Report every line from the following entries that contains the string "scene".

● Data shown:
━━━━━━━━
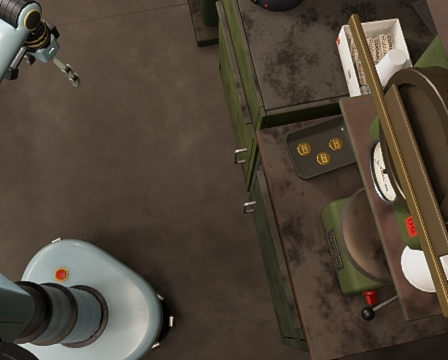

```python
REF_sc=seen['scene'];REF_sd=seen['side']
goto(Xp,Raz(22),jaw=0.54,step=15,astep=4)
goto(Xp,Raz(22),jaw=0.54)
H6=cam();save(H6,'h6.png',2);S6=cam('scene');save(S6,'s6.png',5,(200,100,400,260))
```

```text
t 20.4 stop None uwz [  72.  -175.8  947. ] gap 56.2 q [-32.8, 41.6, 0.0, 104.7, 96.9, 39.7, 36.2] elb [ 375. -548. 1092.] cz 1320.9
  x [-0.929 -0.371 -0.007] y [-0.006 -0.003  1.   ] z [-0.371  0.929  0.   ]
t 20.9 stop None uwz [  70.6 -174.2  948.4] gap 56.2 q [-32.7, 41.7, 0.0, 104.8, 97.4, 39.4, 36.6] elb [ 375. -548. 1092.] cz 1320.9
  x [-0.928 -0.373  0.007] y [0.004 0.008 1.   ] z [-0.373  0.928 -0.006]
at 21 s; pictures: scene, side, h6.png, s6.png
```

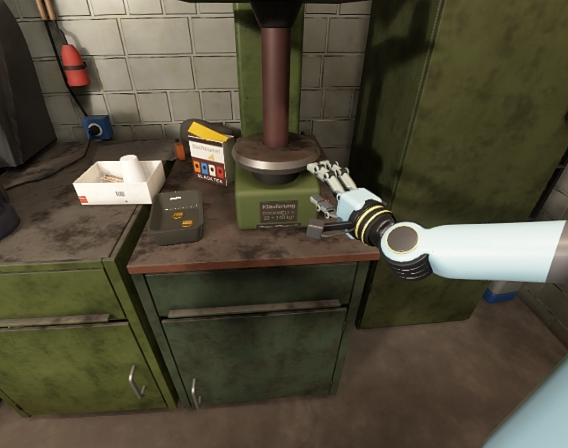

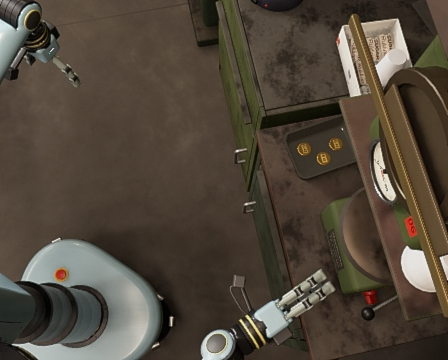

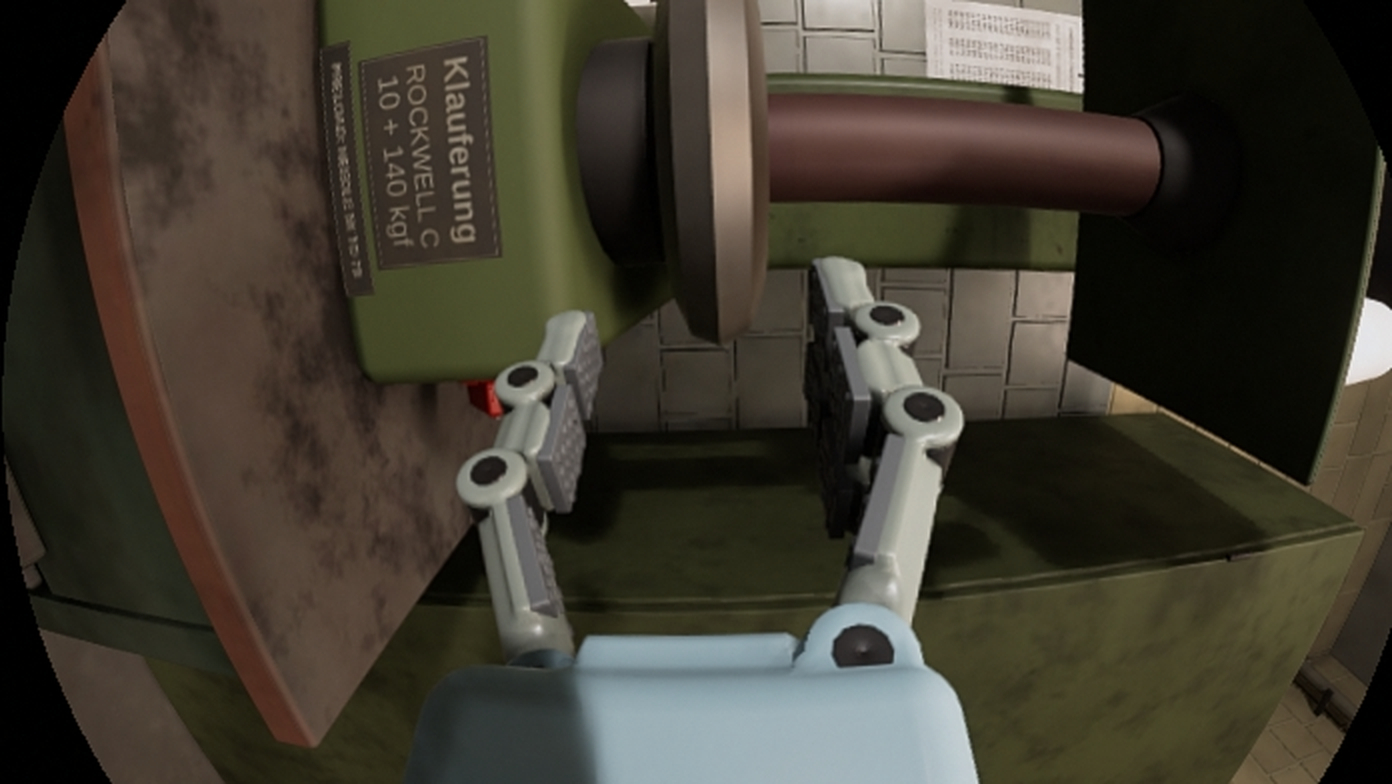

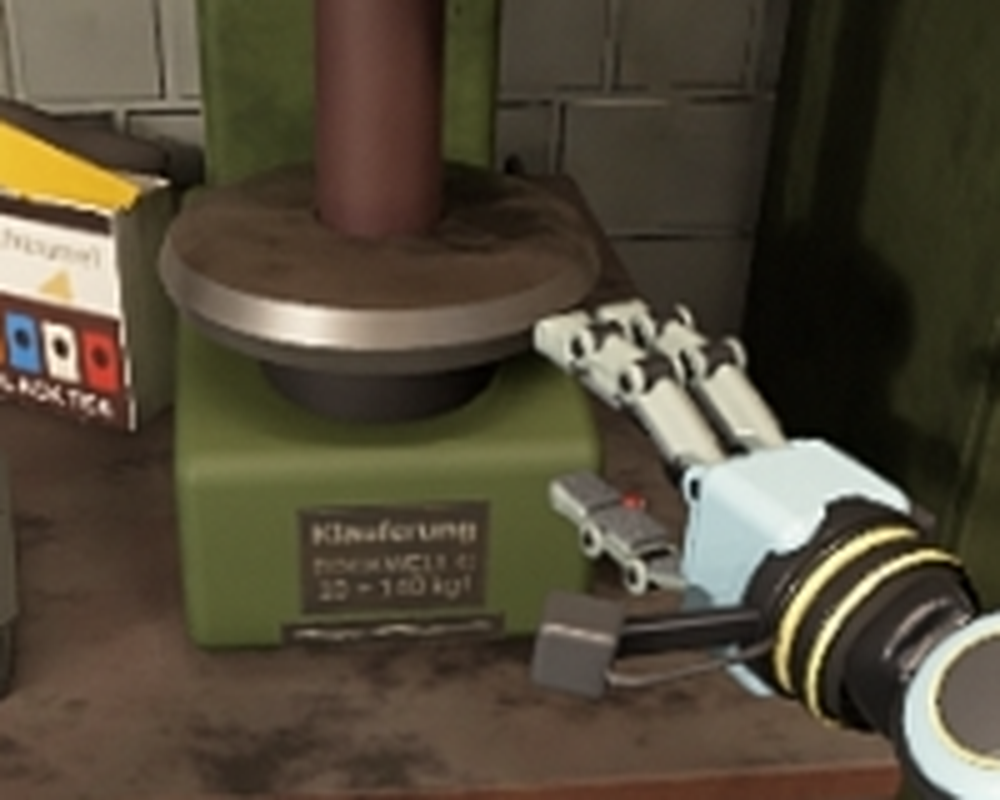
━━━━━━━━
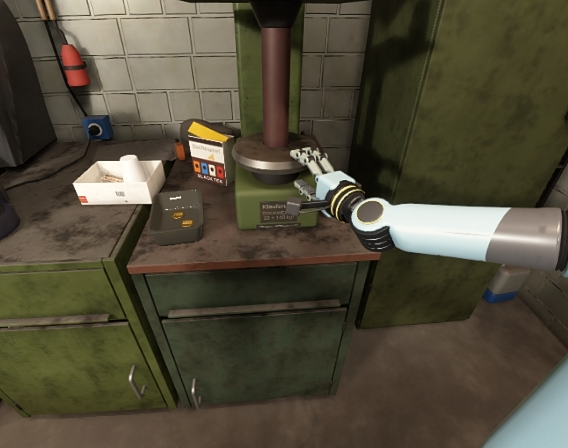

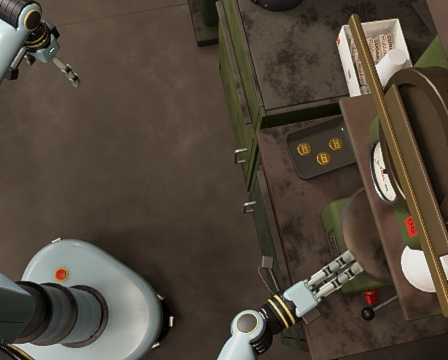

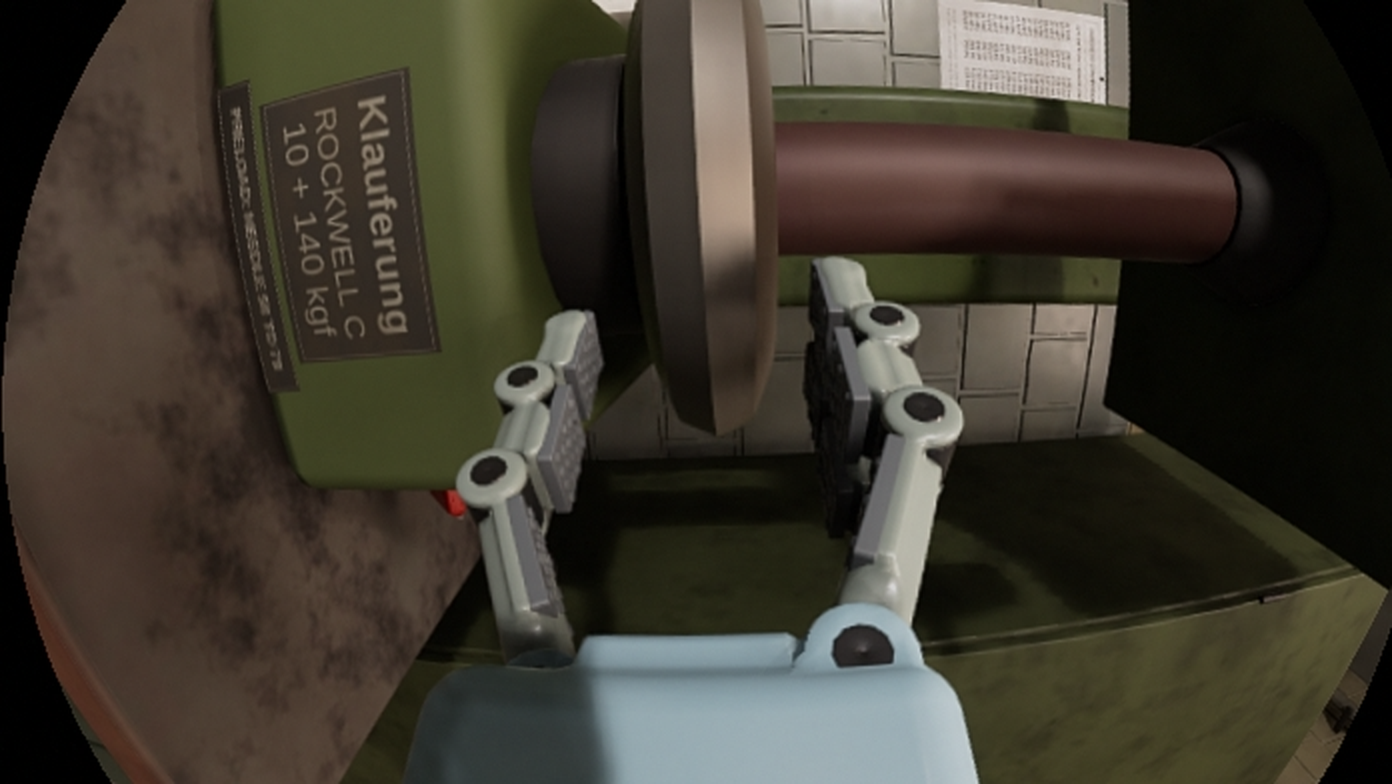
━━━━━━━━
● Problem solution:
REF_sc=seen['scene'];REF_sd=seen['side']
H6=cam();save(H6,'h6.png',2);S6=cam('scene');save(S6,'s6.png',5,(200,100,400,260))
at 21 s; pictures: scene, side, h6.png, s6.png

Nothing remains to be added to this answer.